A XP já está se preparando para ir buscar essa legião de investidores insatisfeitos. Além de mostrar que a renda variável pode dar um retorno mais atraente, a corretora criou uma campanha de conscientização mais ampla em relação a investimentos pessoais. A XP vai promover nos seus 350 escritórios espalhados pelo país um movimento chamado "Acorda Brasil". O mote da campanha é que no Brasil "os juros não são mais aqueles", quando bastava esperar sentado pelo retorno generoso. Serão mais de 3 mil palestras em junho, julho e agosto. A XP quer incentivar o investidor a pesquisar, comparar e escolher as melhores taxas de administração dos fundos, assim como o retorno oferecido.

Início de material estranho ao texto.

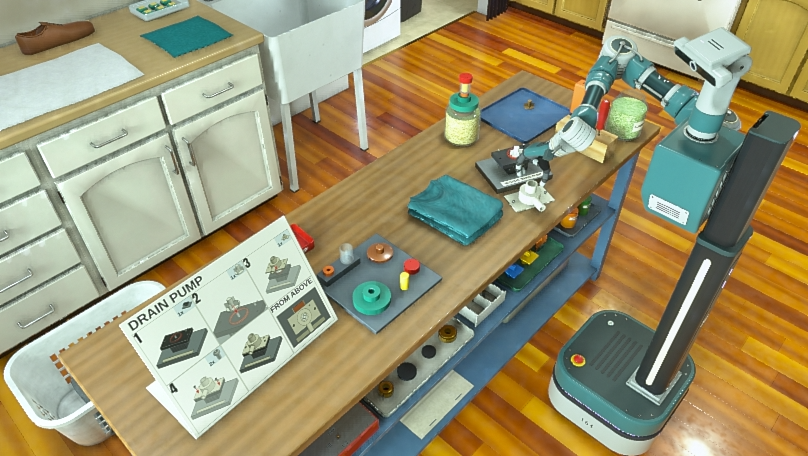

- Com juro entre 8% e 9%, inflação de 5% a 6%, o investidor terá um ganho real de 1% a 2% num fundo de renda fixa, após o desconto da taxa de administração. No Tesouro Direto, por exemplo, um papel como a NTN-B (Nota do Tesouro Nacional série B), de prazo mais longo, o ganho real pode ser 4% a 4,5%, o dobro. É preciso fazer essas contas - diz Glitz.

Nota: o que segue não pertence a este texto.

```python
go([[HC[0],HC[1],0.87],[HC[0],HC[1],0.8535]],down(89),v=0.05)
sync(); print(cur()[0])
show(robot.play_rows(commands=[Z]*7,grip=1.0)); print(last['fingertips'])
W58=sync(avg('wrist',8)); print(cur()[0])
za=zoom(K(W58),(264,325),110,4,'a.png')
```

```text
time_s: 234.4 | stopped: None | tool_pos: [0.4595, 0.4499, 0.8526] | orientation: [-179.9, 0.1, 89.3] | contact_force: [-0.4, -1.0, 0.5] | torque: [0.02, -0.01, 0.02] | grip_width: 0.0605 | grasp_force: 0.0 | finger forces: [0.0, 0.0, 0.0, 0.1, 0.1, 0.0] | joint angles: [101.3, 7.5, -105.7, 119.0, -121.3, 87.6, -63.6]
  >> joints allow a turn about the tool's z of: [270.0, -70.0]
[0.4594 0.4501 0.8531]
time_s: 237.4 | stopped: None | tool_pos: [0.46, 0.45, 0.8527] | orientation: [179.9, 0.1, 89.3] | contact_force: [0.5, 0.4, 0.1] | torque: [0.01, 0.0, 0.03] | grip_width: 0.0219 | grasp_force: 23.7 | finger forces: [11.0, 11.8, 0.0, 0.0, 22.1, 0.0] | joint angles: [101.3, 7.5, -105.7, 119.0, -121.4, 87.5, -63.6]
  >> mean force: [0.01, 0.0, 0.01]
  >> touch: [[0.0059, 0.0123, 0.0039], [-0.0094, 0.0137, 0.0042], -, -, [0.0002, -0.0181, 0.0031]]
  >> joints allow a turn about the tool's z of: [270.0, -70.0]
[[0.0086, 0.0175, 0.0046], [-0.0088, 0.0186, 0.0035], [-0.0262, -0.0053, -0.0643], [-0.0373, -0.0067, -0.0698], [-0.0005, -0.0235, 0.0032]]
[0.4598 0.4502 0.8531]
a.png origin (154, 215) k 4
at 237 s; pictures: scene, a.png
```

Na corretora Souza Barros, de São Paulo, a campanha para atrair novos investidores é virtual: as redes sociais estão sendo usadas para fisgar essa turma. Twitter e Facebook passaram a levar informações sobre o novo cenário de juro baixo, mudança na poupança e as oportunidades de ganho real na renda variável. Toda terça e quinta-feira, os seguidores podem tirar dúvidas de investimento pelo Facebook com um analista da Souza Barros. A corretora também montou um bate-papo com representantes de empresas listadas em Bolsa. Esses encontros, divulgados pela web, acontecem no mundo real a cada 15 dias. Nos últimos encontros, a frequência cresceu 30%, segundo a Souza Barros, o que é um indício de que o mercado de ações começa a despertar mais interesse.

- A corretora tem 3 mil seguidores no Twitter e 2 mil no Facebook. Desses, 70% não são clientes, o que mostra interesse maior em ações. Queremos converter esses internautas em clientes e o argumento agora é que o ganho real ficou reduzido nas aplicações mais tradicionais - diz Daniel Garcia, gerente de home broker da Souza Barros.

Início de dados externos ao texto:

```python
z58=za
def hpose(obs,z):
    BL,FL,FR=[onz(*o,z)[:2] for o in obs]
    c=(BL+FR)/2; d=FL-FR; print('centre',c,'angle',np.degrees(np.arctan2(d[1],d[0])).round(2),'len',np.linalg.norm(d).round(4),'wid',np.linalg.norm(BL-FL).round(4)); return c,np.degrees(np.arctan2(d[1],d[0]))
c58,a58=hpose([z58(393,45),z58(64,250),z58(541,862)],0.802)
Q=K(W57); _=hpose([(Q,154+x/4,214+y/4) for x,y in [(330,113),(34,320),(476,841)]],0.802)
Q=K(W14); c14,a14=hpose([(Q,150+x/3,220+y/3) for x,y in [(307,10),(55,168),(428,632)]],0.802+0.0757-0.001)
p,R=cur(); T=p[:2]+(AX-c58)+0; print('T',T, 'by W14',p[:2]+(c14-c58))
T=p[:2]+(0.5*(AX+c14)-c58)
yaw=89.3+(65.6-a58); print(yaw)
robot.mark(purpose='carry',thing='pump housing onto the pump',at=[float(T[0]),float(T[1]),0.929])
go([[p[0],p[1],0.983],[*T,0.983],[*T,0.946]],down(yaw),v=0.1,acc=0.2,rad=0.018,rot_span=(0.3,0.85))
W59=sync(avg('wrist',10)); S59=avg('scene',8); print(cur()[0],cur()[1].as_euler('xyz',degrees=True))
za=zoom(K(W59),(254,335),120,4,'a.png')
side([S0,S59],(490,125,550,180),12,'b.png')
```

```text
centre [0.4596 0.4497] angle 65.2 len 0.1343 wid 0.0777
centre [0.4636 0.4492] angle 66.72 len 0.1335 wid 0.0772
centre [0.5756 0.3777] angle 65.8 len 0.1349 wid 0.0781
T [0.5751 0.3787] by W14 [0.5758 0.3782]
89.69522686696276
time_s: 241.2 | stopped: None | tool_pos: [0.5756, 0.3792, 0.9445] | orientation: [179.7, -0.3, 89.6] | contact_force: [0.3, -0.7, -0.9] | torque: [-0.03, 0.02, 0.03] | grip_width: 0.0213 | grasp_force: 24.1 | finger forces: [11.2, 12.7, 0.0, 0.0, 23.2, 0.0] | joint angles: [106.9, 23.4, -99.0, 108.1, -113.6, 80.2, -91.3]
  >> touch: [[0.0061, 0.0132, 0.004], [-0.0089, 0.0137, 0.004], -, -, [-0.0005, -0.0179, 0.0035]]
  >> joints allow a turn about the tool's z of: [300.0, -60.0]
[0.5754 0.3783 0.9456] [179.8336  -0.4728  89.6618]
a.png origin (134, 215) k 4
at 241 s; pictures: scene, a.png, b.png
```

Consultor financeiro recomenda cautela

Na corretora Ativa, as palestras de educação financeira também passaram a abordar o atual cenário de juro mais baixo. A ideia de incorporar uma parcela de renda variável ao portfólio é sugerida como forma de obter melhor retorno. O resultado é que o número de perguntas sobre ações aumentou e os profissionais da Ativa receberam treinamento para perceber as demandas.

- Há questões sobre as variáveis econômicas que afetam esse mercado, as formas de investir, como compra direta de ações ou fundos de ações. Dos investidores, queremos saber a capacidade de aceitar riscos - diz Mônica Araújo, da Ativa.

Os reflexos na Bolsa da queda dos juros e das mudanças na poupança vêm sendo tão significativo que o diretor-presidente da BM&FBovespa, Edemir Pinto, disse, na última sexta-feira, que a Bolsa ganhou mais 6 mil CPFs cadastrados em abril. Além do recuo dos juros, Pinto citou a retomada das ofertas públicas iniciais de ações como motivos do crescimento.

Mas o consultor financeiro e gerente do Instituto Nacional de Investidores (INI) Mauro Calil recomenda cuidado a quem não está acostumado com o sobe e desce da Bolsa.

- O investidor pode se sentir enganado se precisar do dinheiro em três meses e nesse período a Bolsa cair. Ele terá um prejuízo que não teria na renda fixa. Por isso, é preciso cuidado. Para ter um bom retorno, é preciso pensar num horizonte de pelo menos cinco anos - diz Calil.

Calil recomenda que os interessados se informem.

- A redução do crescimento econômico, com uma crise internacional, e a mudança de perspectiva para um determinado setor podem afetar o desempenho de uma ação. Na poupança, isso não acontece.